Coronation streets

Ira Lacher reports from London in advance of the coronation of King Charles III.

With just days before the coronation of King Charles III, perhaps the enthusiasm in London for the royal shindig has increased over what it seemed when my wife and I, along with our son and daughter-in-law, visited London early in April: a combination of normal, hassled, and indifferent.

The weather was normal: cool, breezy with occasional rain every day. Prices, escalating since the Brexit-resulting falloff of the pound ($1.20 USD), were normal, which was to say high. Crowds, especially in the shopping destinations of Leicester Square, Piccadilly Circus, Soho, and in the West End theater district, were normal, which was to say mobbed, since most European schools were on spring break.

And British gentility was normal, which, to American ears, is totally quaint, such as in the elevators (“This is a lift going down,” advised a female voice straight out of Downton Abbey; watch the closing doors”) in our hotel, steps away from Westminster Abbey, where on May 6 the king will be crowned, as did countless kings and queens over the last thousand years or so.

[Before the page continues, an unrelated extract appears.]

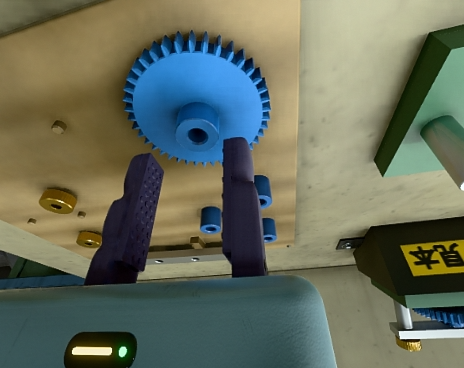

A sense of additional hassle pervaded, thanks in part to the temporary viewing stands, which closed several streets near the abbey and the nearby Houses of Parliament, turning nearby 10-minute Uber destinations into odysseys, much to the consternation of the drivers, many in their new EV vehicles. Parliament Square also was cordoned off. And then there were the normal hassles, such as the closing of the British Museum for several days owing to “industrial actions in the public sector” (labor strikes).

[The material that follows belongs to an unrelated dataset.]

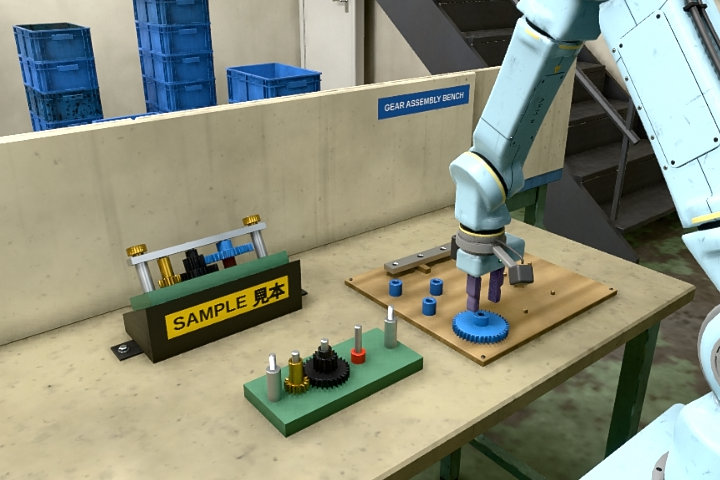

But mostly there was indifference. While every souvenir shop from Soho down to Brighton was stocked to the rafters with all sorts of coronation trinkets, it was hard to find a native who cared about the event. There was more of a feeling of “Yeah, we’re having a coronation, but d’ya believe how poorly Tottenham are doing in the Premier League”? A YouGov poll released in mid-April disclosed that only about a third cared about the coronation “a great deal” or “a fair amount,” while two-thirds of respondents cared “not very much” or “not at all.”

In fact, upon returning home, we noted that the coronation seemed more a thing with the U.S. media: from CBS News’ breathless report on whether Meghan will attend the ceremony (she won’t), to Fox News’ disclosure of Tom Cruise’s ties to the royals, to The Washington Post’s exclusive on how to make the royal quiche. I mean, isn’t this why we rebelled against England?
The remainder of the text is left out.